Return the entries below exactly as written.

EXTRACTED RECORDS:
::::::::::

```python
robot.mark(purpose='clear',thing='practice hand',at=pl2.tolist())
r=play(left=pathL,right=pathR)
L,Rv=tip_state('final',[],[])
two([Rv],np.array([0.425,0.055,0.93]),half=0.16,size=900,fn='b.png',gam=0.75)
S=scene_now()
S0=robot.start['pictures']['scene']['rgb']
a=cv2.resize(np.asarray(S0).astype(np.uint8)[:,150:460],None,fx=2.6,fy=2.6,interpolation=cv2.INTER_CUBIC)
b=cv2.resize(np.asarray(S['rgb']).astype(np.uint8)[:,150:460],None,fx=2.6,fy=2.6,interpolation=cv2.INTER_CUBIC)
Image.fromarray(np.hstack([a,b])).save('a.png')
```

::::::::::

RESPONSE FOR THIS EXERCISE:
```python
robot.mark(purpose='clear',thing='practice hand',at=pl2.tolist())
r=play(left=pathL,right=pathR)
L,Rv=tip_state('final',[],[])
two([Rv],np.array([0.425,0.055,0.93]),half=0.16,size=900,fn='b.png',gam=0.75)
S=scene_now()
S0=robot.start['pictures']['scene']['rgb']
a=cv2.resize(np.asarray(S0).astype(np.uint8)[:,150:460],None,fx=2.6,fy=2.6,interpolation=cv2.INTER_CUBIC)
b=cv2.resize(np.asarray(S['rgb']).astype(np.uint8)[:,150:460],None,fx=2.6,fy=2.6,interpolation=cv2.INTER_CUBIC)
Image.fromarray(np.hstack([a,b])).save('a.png')
```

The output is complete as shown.